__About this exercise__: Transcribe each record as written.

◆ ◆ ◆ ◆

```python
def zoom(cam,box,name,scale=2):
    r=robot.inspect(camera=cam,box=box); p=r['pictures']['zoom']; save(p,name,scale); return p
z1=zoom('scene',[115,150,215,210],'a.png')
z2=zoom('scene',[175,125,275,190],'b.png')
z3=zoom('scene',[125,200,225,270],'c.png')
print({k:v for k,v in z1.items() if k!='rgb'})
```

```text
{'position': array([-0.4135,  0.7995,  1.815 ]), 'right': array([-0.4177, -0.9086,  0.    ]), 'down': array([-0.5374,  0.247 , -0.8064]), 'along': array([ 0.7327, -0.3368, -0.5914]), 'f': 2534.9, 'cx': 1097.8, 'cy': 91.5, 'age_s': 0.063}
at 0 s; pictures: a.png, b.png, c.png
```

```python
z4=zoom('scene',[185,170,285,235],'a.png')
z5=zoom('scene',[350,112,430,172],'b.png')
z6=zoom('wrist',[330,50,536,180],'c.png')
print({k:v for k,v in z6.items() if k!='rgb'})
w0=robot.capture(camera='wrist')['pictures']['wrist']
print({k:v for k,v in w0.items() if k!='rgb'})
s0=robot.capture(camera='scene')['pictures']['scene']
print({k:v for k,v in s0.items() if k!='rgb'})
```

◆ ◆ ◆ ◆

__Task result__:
```python
def zoom(cam,box,name,scale=2):
    r=robot.inspect(camera=cam,box=box); p=r['pictures']['zoom']; save(p,name,scale); return p
z1=zoom('scene',[115,150,215,210],'a.png')
z2=zoom('scene',[175,125,275,190],'b.png')
z3=zoom('scene',[125,200,225,270],'c.png')
print({k:v for k,v in z1.items() if k!='rgb'})
```

```text
{'position': array([-0.4135,  0.7995,  1.815 ]), 'right': array([-0.4177, -0.9086,  0.    ]), 'down': array([-0.5374,  0.247 , -0.8064]), 'along': array([ 0.7327, -0.3368, -0.5914]), 'f': 2534.9, 'cx': 1097.8, 'cy': 91.5, 'age_s': 0.063}
at 0 s; pictures: a.png, b.png, c.png
```

```python
z4=zoom('scene',[185,170,285,235],'a.png')
z5=zoom('scene',[350,112,430,172],'b.png')
z6=zoom('wrist',[330,50,536,180],'c.png')
print({k:v for k,v in z6.items() if k!='rgb'})
w0=robot.capture(camera='wrist')['pictures']['wrist']
print({k:v for k,v in w0.items() if k!='rgb'})
s0=robot.capture(camera='scene')['pictures']['scene']
print({k:v for k,v in s0.items() if k!='rgb'})
```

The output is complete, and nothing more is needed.